Ce sont les deux derniers ensembles qui se révèlent les plus originaux. Le premier, de la Fondation La Roche Jacquelin, offre uniquement des travaux réalisés par des artistes asiatiques. Si, à première vue, ces œuvres, proches de l’artisanat, n’échappent pas au kitsch, on comprend toutefois que l’on a affaire à des détournements. De fait, les jolis objets décoratifs, presque des bijoux, de Joséphine Turalba (Scandals, 2013) réalisés à partir de cartouches de balles usées, sont une métaphore de la violence de la société philippine. Ailleurs, une robe qui se transforme en armure évoque l’agressivité entre les sexes. Le parcours s’achève sur un autre ensemble où l’on trouve finalement le grain de folie bienvenu qui fait tout le charme d’une collection.
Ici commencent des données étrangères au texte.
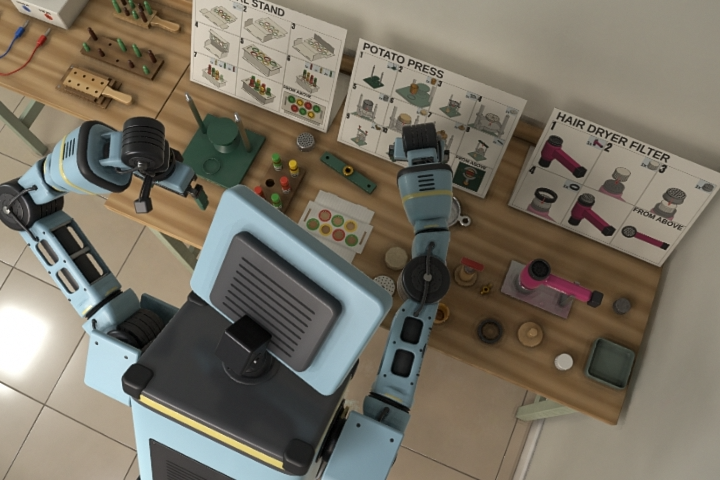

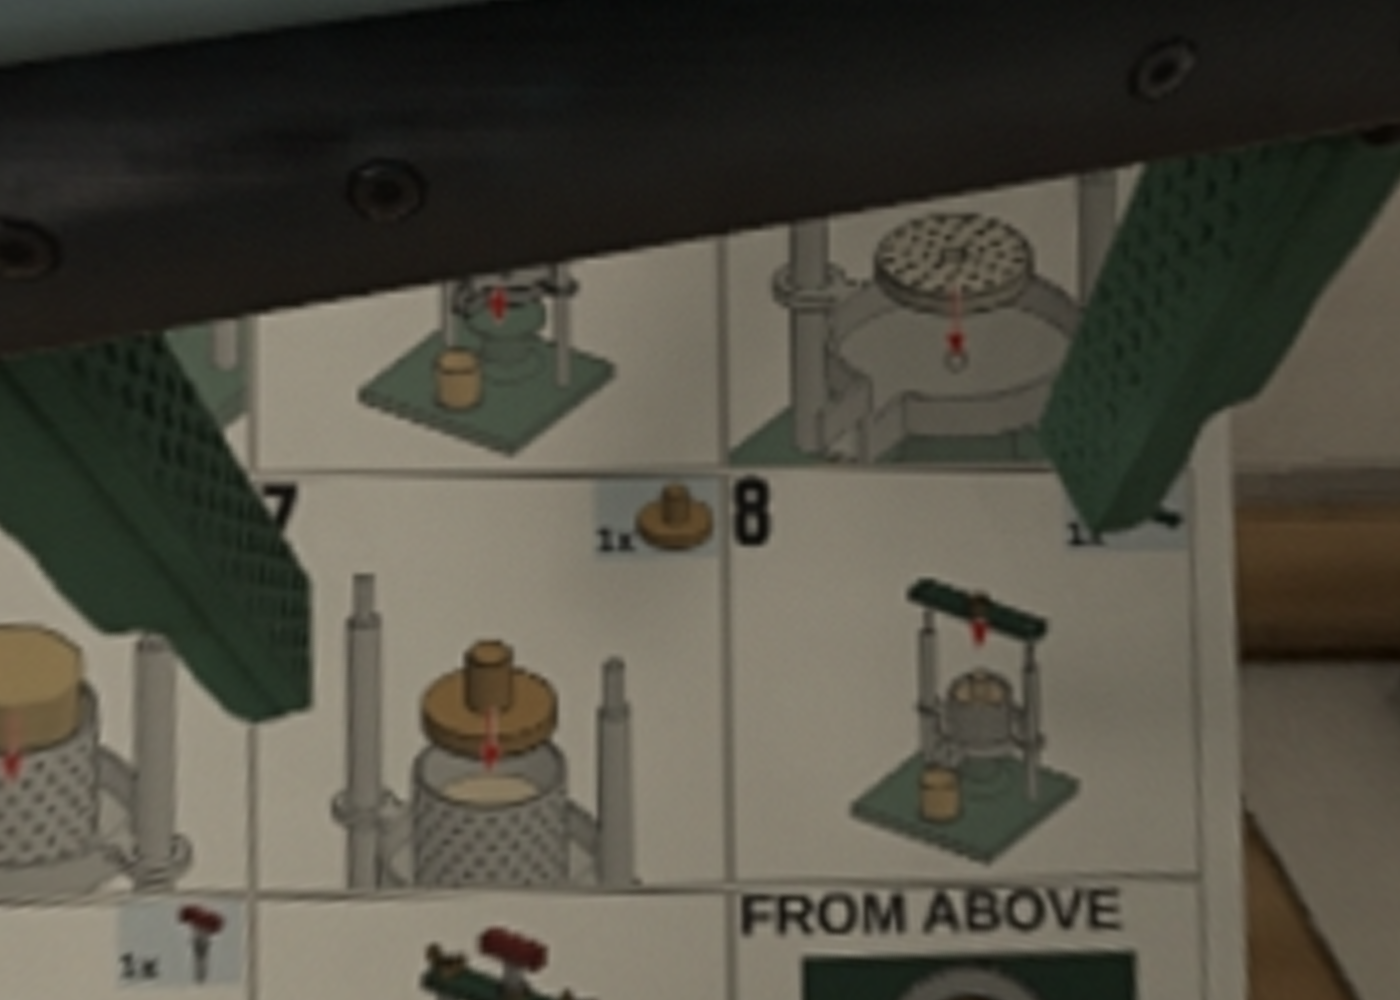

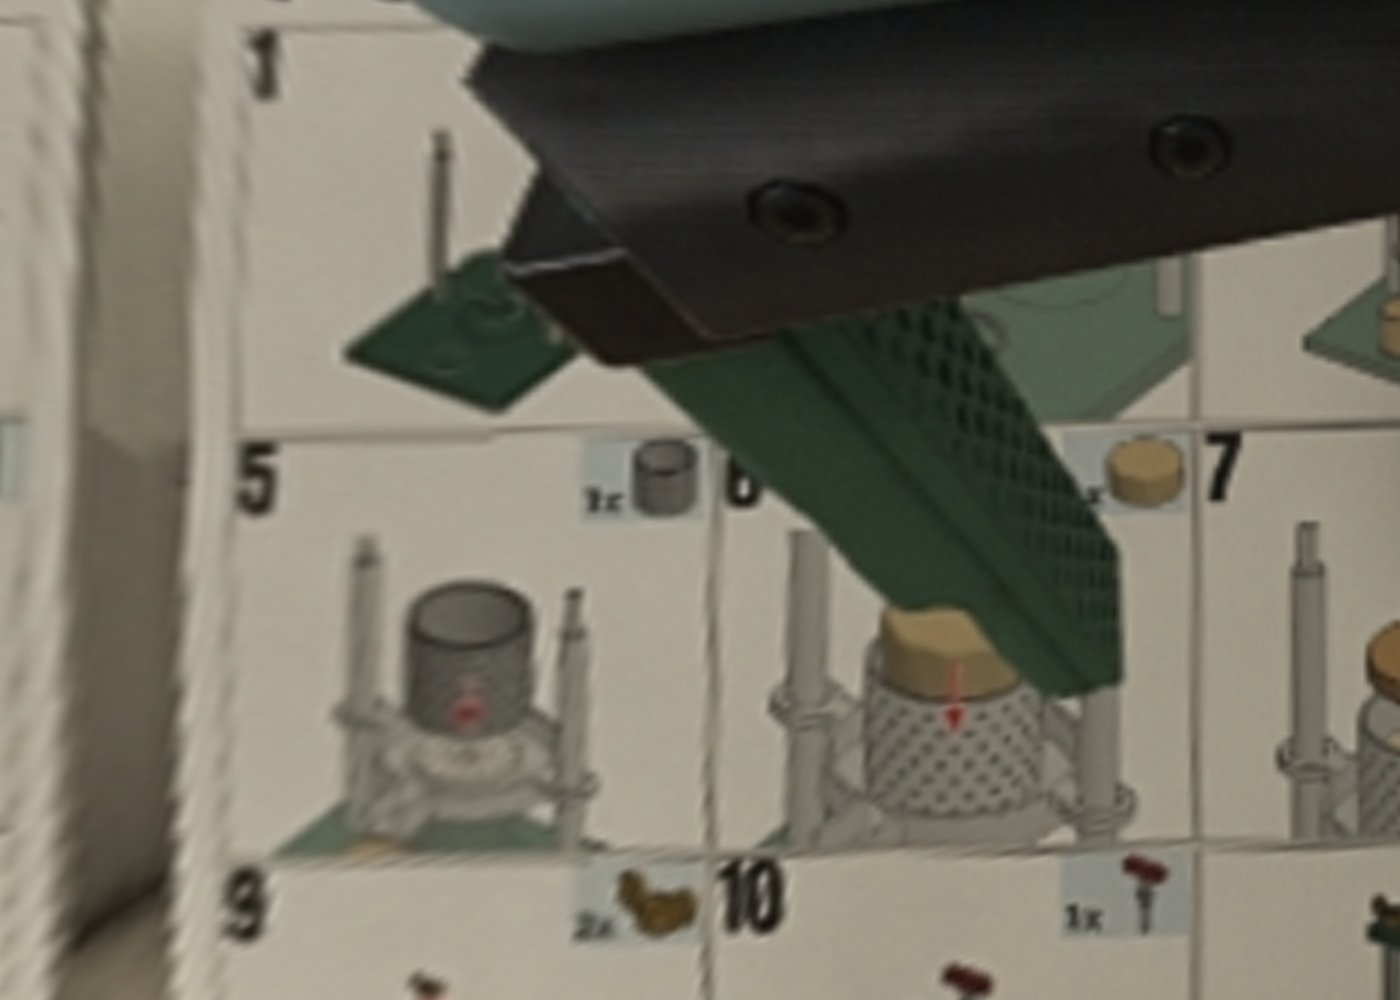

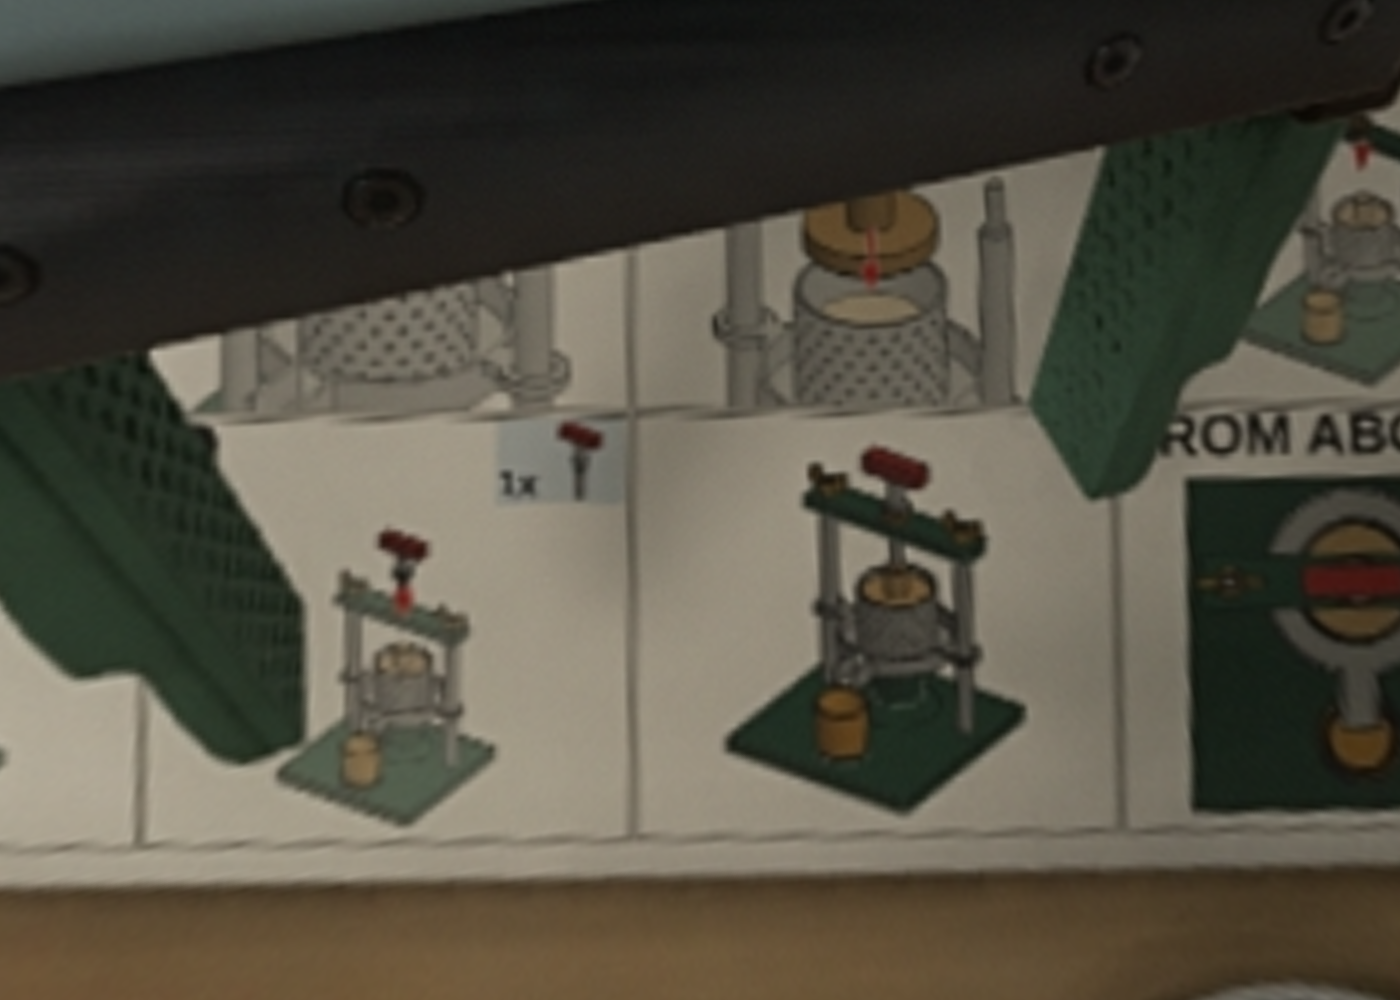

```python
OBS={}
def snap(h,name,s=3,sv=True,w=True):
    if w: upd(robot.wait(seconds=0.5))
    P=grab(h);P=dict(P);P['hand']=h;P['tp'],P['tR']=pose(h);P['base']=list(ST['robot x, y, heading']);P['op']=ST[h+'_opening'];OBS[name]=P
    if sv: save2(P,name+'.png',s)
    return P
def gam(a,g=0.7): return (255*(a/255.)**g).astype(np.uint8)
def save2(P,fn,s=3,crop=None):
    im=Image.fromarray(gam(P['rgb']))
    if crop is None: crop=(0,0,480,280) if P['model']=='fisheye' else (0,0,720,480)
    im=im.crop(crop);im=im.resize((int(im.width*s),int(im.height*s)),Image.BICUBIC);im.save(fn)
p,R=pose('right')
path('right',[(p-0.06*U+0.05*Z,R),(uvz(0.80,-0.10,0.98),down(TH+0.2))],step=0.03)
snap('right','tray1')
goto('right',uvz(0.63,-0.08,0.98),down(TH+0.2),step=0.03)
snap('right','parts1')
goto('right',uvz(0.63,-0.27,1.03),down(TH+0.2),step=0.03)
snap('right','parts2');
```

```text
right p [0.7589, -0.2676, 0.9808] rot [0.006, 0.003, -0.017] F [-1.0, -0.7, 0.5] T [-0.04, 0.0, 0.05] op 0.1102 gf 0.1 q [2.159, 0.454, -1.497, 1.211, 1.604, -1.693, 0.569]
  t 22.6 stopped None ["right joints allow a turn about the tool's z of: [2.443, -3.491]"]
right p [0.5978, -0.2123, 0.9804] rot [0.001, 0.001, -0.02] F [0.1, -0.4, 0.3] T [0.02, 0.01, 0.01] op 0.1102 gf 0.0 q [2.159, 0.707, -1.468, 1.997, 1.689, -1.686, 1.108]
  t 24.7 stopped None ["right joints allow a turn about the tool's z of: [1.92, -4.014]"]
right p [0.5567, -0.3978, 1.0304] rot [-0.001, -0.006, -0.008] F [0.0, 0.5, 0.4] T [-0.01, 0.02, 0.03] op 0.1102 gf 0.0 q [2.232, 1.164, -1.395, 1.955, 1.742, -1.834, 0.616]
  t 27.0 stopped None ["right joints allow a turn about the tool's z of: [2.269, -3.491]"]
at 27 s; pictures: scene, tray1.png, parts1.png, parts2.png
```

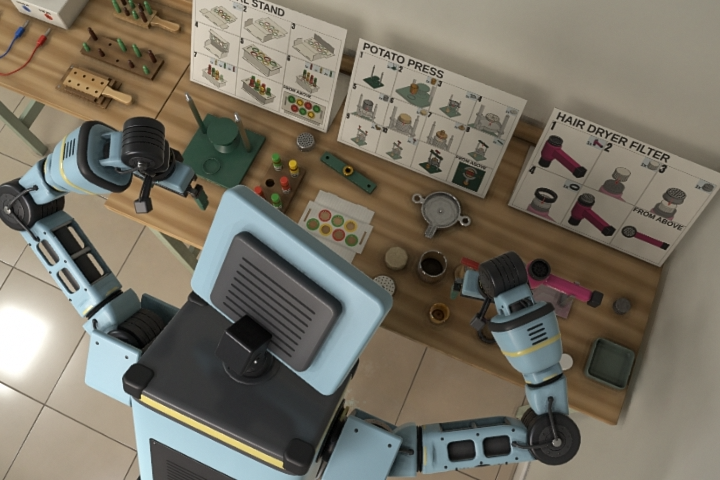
On ne saura rien sur son propriétaire qui se cache derrière l’appellation « Anonyme ». Ici, les œuvres choisies ne donnent pas dans le raffinement et frôlent parfois le trash. Il n’en reste pas moins que pour cet illustre anonyme, il s’agit de véritables coups de cœur.

informations
Collectionner, le désir inachevé,
jusqu’au 18 mars, Musée des beaux-arts, 14, rue du Musée, 49100 Angers.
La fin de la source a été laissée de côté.